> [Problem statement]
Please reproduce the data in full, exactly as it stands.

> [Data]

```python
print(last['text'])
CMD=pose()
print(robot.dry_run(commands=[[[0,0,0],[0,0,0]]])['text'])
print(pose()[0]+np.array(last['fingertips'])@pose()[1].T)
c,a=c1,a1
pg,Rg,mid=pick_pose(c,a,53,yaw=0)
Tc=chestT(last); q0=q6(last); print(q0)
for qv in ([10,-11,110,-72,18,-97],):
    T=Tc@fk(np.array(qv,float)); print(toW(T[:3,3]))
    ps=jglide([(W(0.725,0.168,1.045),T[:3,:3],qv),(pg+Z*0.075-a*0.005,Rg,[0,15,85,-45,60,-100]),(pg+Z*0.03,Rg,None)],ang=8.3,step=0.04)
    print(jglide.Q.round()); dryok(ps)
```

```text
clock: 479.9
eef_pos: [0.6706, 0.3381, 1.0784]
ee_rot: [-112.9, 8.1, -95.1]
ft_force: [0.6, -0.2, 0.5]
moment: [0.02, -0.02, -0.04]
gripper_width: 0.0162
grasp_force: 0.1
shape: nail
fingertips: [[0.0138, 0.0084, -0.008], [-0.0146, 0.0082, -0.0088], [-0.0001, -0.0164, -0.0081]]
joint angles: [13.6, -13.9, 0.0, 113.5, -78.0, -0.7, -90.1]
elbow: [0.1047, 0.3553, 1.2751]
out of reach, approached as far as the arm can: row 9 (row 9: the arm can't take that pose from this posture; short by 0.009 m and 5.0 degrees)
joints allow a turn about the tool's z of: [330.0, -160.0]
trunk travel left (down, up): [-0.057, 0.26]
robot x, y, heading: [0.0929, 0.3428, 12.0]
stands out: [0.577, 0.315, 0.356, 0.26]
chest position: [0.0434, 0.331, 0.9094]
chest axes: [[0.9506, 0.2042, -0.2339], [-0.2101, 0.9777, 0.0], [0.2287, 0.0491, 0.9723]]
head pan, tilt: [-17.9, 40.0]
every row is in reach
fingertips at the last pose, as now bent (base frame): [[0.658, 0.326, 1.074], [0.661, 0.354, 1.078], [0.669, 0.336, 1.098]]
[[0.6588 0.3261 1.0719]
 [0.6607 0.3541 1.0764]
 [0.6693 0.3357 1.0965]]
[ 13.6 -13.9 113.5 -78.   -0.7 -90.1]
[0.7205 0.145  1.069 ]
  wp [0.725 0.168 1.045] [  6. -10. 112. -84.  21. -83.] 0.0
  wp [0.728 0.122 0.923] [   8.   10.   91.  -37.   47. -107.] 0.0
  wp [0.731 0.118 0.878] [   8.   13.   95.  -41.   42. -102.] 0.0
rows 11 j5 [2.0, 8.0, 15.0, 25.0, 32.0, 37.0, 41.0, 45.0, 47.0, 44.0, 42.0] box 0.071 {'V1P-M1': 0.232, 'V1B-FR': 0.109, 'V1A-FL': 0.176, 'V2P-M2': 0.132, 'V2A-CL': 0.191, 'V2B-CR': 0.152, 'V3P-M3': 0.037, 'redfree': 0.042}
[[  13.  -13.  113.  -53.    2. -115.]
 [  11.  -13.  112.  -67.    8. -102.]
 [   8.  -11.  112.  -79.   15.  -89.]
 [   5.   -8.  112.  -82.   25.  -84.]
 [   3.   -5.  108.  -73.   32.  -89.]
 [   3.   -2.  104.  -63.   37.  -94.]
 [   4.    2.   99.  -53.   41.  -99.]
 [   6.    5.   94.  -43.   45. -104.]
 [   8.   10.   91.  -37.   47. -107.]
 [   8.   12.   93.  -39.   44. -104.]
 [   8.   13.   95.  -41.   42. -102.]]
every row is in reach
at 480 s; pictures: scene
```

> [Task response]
```python
print(last['text'])
CMD=pose()
print(robot.dry_run(commands=[[[0,0,0],[0,0,0]]])['text'])
print(pose()[0]+np.array(last['fingertips'])@pose()[1].T)
c,a=c1,a1
pg,Rg,mid=pick_pose(c,a,53,yaw=0)
Tc=chestT(last); q0=q6(last); print(q0)
for qv in ([10,-11,110,-72,18,-97],):
    T=Tc@fk(np.array(qv,float)); print(toW(T[:3,3]))
    ps=jglide([(W(0.725,0.168,1.045),T[:3,:3],qv),(pg+Z*0.075-a*0.005,Rg,[0,15,85,-45,60,-100]),(pg+Z*0.03,Rg,None)],ang=8.3,step=0.04)
    print(jglide.Q.round()); dryok(ps)
```

```text
clock: 479.9
eef_pos: [0.6706, 0.3381, 1.0784]
ee_rot: [-112.9, 8.1, -95.1]
ft_force: [0.6, -0.2, 0.5]
moment: [0.02, -0.02, -0.04]
gripper_width: 0.0162
grasp_force: 0.1
shape: nail
fingertips: [[0.0138, 0.0084, -0.008], [-0.0146, 0.0082, -0.0088], [-0.0001, -0.0164, -0.0081]]
joint angles: [13.6, -13.9, 0.0, 113.5, -78.0, -0.7, -90.1]
elbow: [0.1047, 0.3553, 1.2751]
out of reach, approached as far as the arm can: row 9 (row 9: the arm can't take that pose from this posture; short by 0.009 m and 5.0 degrees)
joints allow a turn about the tool's z of: [330.0, -160.0]
trunk travel left (down, up): [-0.057, 0.26]
robot x, y, heading: [0.0929, 0.3428, 12.0]
stands out: [0.577, 0.315, 0.356, 0.26]
chest position: [0.0434, 0.331, 0.9094]
chest axes: [[0.9506, 0.2042, -0.2339], [-0.2101, 0.9777, 0.0], [0.2287, 0.0491, 0.9723]]
head pan, tilt: [-17.9, 40.0]
every row is in reach
fingertips at the last pose, as now bent (base frame): [[0.658, 0.326, 1.074], [0.661, 0.354, 1.078], [0.669, 0.336, 1.098]]
[[0.6588 0.3261 1.0719]
 [0.6607 0.3541 1.0764]
 [0.6693 0.3357 1.0965]]
[ 13.6 -13.9 113.5 -78.   -0.7 -90.1]
[0.7205 0.145  1.069 ]
  wp [0.725 0.168 1.045] [  6. -10. 112. -84.  21. -83.] 0.0
  wp [0.728 0.122 0.923] [   8.   10.   91.  -37.   47. -107.] 0.0
  wp [0.731 0.118 0.878] [   8.   13.   95.  -41.   42. -102.] 0.0
rows 11 j5 [2.0, 8.0, 15.0, 25.0, 32.0, 37.0, 41.0, 45.0, 47.0, 44.0, 42.0] box 0.071 {'V1P-M1': 0.232, 'V1B-FR': 0.109, 'V1A-FL': 0.176, 'V2P-M2': 0.132, 'V2A-CL': 0.191, 'V2B-CR': 0.152, 'V3P-M3': 0.037, 'redfree': 0.042}
[[  13.  -13.  113.  -53.    2. -115.]
 [  11.  -13.  112.  -67.    8. -102.]
 [   8.  -11.  112.  -79.   15.  -89.]
 [   5.   -8.  112.  -82.   25.  -84.]
 [   3.   -5.  108.  -73.   32.  -89.]
 [   3.   -2.  104.  -63.   37.  -94.]
 [   4.    2.   99.  -53.   41.  -99.]
 [   6.    5.   94.  -43.   45. -104.]
 [   8.   10.   91.  -37.   47. -107.]
 [   8.   12.   93.  -39.   44. -104.]
 [   8.   13.   95.  -41.   42. -102.]]
every row is in reach
at 480 s; pictures: scene
```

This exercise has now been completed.